Project description:BACKGROUND:Stroke severity is an important predictor of patient outcomes and is commonly measured with the National Institutes of Health Stroke Scale (NIHSS) scores. Because these scores are often recorded as free text in physician reports, structured real-world evidence databases seldom include the severity. The aim of this study was to use machine learning models to impute NIHSS scores for all patients with newly diagnosed stroke from multi-institution electronic health record (EHR) data.
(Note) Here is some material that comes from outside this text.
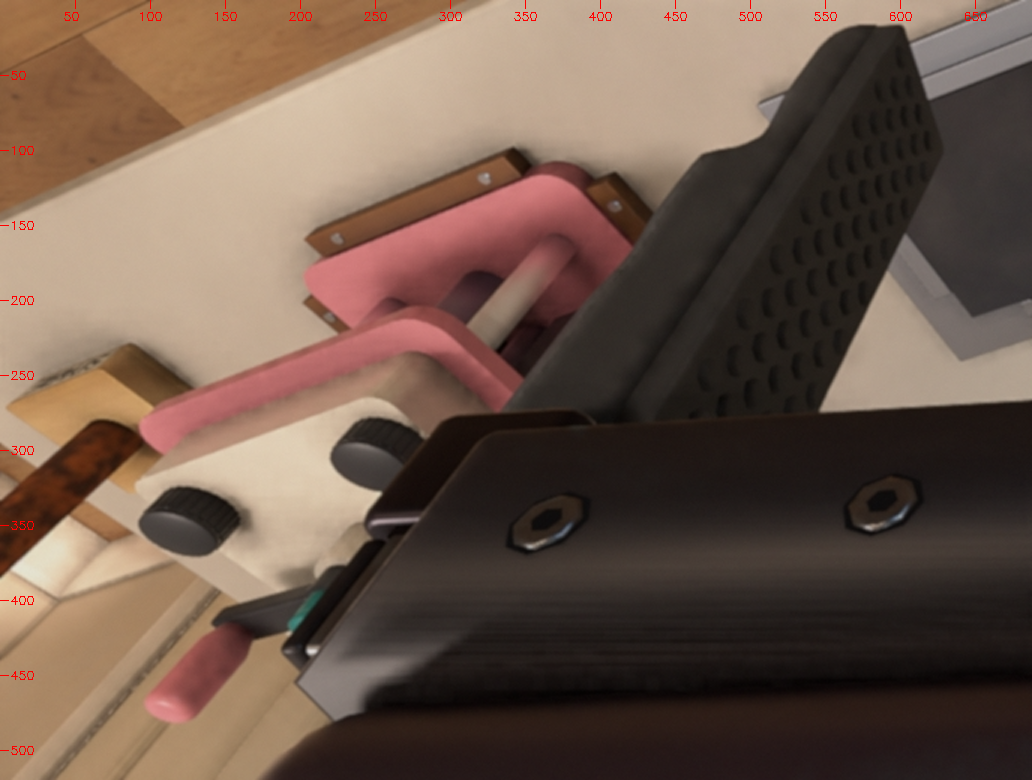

METHODS:NIHSS scores available in the Optum© de-identified Integrated Claims-Clinical dataset were extracted from physician notes by applying natural language processing (NLP) methods. The cohort analyzed in the study consists of the 7149 patients with an inpatient or emergency room diagnosis of ischemic stroke, hemorrhagic stroke, or transient ischemic attack and a corresponding NLP-extracted NIHSS score. A subset of these patients (n?=?1033, 14%) were held out for independent validation of model performance and the remaining patients (n?=?6116, 86%) were used for training the model. Several machine learning models were evaluated, and parameters optimized using cross-validation on the training set. The model with optimal performance, a random forest model, was ultimately evaluated on the holdout set. RESULTS:Leveraging machine learning we identified the main factors in electronic health record data for assessing stroke severity, including death within the same month as stroke occurrence, length of hospital stay following stroke occurrence, aphagia/dysphagia diagnosis, hemiplegia diagnosis, and whether a patient was discharged to home or self-care. Comparing the imputed NIHSS scores to the NLP-extracted NIHSS scores on the holdout data set yielded an R2 (coefficient of determination) of 0.57, an R (Pearson correlation coefficient) of 0.76, and a root-mean-squared error of 4.5. CONCLUSIONS:Machine learning models built on EHR data can be used to determine proxies for stroke severity. This enables severity to be incorporated in studies of stroke patient outcomes using administrative and EHR databases.